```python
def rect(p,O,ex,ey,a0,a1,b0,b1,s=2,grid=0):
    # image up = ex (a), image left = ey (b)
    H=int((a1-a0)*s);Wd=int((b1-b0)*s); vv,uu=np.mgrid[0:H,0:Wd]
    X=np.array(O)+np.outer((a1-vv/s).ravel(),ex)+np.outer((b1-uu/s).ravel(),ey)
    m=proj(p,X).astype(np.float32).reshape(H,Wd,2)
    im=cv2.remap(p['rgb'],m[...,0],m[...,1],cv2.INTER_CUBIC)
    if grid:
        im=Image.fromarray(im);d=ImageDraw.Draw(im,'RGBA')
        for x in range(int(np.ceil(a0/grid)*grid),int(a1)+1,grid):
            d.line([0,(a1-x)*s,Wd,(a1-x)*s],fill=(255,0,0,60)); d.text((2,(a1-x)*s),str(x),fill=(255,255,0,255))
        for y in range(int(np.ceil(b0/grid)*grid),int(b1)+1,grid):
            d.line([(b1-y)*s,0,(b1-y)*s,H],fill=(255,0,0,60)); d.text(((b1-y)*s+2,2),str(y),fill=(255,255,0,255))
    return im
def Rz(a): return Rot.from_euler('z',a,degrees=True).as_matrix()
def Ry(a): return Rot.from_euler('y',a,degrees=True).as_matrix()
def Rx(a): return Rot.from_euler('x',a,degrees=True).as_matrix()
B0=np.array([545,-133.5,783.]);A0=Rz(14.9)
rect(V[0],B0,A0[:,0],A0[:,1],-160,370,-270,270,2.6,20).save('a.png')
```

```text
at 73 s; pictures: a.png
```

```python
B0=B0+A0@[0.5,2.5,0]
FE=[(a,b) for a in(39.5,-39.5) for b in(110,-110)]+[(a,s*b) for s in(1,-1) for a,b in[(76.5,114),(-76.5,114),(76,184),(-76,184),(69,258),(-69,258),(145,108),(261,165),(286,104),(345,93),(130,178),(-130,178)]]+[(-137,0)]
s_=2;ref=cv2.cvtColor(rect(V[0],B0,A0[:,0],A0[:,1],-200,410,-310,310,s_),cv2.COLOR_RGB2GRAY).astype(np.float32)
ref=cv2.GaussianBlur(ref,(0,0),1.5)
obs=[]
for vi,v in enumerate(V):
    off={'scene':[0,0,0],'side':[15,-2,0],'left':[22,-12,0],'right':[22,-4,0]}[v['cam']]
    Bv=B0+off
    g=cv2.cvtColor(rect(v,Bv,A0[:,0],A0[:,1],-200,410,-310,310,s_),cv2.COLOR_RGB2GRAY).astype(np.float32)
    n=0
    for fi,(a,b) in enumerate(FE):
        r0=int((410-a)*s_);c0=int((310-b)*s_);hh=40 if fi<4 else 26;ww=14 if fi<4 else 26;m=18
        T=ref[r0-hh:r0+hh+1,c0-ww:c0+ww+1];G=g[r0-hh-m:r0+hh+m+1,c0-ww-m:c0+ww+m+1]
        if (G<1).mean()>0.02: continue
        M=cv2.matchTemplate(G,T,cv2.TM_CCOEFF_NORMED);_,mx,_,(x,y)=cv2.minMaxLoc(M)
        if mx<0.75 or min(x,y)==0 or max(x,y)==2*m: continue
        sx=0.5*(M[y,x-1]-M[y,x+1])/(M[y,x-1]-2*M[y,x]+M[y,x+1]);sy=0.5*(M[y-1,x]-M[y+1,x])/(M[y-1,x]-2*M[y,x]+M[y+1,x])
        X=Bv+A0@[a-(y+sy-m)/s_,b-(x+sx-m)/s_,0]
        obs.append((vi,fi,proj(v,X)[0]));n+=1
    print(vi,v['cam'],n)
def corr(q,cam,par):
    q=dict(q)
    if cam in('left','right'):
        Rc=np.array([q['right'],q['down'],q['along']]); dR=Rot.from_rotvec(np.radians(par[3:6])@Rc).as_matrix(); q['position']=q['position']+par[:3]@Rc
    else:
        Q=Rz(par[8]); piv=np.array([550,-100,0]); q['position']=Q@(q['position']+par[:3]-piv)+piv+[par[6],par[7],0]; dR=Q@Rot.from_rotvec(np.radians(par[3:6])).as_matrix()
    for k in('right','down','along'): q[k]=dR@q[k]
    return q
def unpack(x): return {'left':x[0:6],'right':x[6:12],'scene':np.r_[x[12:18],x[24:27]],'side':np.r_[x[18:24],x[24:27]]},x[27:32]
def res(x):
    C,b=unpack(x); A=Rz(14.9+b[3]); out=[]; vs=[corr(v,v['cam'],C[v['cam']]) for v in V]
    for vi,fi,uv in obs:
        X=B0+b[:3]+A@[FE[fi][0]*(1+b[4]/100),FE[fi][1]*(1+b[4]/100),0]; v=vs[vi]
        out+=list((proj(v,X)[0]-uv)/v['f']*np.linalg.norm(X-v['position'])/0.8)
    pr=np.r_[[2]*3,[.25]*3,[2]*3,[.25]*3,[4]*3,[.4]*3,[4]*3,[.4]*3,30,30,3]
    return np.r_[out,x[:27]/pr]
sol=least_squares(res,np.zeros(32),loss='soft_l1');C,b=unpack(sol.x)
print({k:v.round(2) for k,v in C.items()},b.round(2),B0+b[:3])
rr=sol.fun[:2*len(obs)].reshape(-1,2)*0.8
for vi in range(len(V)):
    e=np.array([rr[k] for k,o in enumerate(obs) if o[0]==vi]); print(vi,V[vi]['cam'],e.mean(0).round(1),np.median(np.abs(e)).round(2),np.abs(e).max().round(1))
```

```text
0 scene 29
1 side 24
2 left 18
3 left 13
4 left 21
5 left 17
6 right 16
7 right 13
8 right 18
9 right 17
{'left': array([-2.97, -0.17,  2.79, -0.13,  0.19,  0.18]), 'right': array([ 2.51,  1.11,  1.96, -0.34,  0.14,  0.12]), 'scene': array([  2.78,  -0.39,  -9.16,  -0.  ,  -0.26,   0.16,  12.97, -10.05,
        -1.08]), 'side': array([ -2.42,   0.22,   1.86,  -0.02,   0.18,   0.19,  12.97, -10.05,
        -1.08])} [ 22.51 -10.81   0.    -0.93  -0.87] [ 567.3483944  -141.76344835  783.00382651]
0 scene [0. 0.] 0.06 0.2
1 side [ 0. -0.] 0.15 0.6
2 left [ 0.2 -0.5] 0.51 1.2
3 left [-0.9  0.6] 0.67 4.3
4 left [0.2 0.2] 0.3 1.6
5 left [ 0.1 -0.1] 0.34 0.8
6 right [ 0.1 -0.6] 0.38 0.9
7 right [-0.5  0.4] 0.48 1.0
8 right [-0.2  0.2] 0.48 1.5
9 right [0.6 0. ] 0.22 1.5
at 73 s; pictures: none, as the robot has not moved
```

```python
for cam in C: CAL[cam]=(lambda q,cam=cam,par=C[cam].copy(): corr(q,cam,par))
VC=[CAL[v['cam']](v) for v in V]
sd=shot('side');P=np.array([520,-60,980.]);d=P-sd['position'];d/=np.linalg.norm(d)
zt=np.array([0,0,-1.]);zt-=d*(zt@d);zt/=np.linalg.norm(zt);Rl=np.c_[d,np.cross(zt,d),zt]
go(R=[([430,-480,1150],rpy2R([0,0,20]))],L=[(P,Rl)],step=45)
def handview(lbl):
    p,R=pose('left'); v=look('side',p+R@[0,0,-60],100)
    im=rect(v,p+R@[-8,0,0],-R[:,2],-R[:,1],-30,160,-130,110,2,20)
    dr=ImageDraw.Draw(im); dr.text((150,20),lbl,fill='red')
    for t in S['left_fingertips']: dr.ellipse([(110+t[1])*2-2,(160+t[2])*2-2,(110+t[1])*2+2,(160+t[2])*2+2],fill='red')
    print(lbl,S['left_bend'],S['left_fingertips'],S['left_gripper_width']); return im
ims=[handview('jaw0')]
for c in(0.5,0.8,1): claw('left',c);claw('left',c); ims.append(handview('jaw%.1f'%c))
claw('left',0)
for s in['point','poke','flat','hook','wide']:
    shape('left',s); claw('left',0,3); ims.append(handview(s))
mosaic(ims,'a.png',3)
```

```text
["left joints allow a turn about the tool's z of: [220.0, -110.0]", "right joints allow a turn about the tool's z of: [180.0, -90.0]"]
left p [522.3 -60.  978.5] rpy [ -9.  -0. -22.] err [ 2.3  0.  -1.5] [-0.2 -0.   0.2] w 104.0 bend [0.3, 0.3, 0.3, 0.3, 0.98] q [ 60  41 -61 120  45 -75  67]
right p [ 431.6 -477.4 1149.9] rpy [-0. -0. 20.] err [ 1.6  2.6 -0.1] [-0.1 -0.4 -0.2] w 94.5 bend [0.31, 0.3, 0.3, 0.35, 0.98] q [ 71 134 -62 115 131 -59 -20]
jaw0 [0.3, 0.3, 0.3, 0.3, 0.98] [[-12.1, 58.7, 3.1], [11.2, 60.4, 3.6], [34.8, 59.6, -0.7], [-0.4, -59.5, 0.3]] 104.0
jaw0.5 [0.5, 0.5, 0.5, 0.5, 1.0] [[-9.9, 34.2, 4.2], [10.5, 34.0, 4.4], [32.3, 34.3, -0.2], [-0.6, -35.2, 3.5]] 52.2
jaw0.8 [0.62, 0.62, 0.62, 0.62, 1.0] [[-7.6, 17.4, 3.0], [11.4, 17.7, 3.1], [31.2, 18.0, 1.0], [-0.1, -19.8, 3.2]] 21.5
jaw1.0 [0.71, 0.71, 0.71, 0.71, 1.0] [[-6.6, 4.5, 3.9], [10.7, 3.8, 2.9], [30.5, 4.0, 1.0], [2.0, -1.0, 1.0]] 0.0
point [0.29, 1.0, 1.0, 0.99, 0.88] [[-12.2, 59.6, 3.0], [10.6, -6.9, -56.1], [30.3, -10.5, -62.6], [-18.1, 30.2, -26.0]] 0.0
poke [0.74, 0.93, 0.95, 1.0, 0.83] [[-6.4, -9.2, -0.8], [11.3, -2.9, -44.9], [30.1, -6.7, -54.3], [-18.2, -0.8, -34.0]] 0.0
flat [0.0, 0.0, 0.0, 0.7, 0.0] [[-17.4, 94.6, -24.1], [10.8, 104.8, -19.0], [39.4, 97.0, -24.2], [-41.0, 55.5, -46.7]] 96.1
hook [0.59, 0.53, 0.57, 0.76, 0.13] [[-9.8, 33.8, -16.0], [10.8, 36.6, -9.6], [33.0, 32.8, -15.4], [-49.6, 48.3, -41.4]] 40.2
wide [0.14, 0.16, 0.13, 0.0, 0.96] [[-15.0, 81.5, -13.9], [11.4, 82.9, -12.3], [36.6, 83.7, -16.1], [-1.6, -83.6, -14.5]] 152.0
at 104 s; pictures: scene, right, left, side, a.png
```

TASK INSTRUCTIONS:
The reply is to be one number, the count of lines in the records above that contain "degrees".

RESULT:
3